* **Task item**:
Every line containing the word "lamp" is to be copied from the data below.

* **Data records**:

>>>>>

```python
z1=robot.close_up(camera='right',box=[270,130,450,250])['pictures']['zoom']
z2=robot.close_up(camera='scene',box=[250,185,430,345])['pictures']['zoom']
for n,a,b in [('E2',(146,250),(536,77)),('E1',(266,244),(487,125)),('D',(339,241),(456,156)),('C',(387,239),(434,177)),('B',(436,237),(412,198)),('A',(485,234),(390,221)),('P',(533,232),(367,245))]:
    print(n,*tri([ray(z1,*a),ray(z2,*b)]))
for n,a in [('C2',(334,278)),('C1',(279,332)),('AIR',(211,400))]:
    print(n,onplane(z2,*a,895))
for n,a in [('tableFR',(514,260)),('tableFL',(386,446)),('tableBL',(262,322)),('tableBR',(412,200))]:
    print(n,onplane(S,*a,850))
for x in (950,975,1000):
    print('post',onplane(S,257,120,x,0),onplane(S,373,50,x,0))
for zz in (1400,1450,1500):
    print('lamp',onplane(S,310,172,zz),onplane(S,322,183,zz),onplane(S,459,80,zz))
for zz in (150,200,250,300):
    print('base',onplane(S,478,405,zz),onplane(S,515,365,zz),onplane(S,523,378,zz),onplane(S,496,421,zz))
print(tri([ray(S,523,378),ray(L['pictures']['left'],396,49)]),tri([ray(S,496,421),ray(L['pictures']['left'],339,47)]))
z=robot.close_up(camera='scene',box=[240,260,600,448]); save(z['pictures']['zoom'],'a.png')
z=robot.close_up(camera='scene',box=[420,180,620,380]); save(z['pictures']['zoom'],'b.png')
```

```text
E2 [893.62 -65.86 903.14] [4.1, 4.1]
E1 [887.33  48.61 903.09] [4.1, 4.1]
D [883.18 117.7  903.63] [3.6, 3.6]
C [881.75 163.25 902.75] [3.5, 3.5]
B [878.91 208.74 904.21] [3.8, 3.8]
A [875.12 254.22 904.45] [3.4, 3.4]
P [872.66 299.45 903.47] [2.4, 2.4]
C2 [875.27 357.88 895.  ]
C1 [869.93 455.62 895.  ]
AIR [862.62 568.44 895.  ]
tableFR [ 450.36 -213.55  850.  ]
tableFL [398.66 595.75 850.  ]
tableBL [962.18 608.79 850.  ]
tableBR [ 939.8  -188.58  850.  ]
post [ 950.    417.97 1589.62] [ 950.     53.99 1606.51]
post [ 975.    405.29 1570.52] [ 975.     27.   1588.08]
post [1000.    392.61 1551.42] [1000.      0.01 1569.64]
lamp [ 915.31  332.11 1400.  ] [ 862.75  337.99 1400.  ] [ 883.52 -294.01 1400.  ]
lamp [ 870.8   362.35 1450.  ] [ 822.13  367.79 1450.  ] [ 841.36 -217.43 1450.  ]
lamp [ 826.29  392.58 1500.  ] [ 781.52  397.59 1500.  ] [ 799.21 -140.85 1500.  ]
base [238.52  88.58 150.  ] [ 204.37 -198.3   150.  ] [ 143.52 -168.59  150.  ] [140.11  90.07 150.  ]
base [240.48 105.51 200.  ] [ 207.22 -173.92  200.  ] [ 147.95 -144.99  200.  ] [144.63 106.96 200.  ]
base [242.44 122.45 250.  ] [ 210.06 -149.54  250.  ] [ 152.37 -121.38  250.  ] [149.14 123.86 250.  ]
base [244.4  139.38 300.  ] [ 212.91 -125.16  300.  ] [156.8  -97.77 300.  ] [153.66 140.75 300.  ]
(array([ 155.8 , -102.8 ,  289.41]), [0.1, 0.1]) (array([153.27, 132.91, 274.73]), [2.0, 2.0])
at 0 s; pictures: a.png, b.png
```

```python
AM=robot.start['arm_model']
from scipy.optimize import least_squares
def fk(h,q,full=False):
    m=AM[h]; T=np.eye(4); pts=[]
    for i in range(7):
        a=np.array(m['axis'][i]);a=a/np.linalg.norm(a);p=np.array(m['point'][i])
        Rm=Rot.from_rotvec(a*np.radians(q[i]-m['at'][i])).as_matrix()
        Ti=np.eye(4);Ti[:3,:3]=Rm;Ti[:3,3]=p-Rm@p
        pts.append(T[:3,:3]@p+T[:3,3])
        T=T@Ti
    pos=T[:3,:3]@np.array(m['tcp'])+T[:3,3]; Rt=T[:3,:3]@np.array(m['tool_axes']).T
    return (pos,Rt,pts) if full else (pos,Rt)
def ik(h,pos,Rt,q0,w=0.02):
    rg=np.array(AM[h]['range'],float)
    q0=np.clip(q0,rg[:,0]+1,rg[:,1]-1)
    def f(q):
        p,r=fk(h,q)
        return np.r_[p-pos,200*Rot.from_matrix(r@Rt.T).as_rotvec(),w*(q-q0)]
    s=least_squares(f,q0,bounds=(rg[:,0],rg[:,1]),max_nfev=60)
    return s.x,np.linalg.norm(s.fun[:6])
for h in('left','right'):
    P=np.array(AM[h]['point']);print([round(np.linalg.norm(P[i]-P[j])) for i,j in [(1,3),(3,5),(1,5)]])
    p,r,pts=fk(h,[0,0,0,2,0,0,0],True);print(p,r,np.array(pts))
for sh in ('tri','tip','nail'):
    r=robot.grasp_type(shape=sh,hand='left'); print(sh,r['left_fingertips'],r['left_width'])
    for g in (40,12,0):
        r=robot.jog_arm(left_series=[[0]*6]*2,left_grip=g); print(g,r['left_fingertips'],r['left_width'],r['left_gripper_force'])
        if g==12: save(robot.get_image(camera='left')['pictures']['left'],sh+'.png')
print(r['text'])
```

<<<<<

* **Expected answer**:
    print('lamp',onplane(S,310,172,zz),onplane(S,322,183,zz),onplane(S,459,80,zz))
lamp [ 915.31  332.11 1400.  ] [ 862.75  337.99 1400.  ] [ 883.52 -294.01 1400.  ]
lamp [ 870.8   362.35 1450.  ] [ 822.13  367.79 1450.  ] [ 841.36 -217.43 1450.  ]
lamp [ 826.29  392.58 1500.  ] [ 781.52  397.59 1500.  ] [ 799.21 -140.85 1500.  ]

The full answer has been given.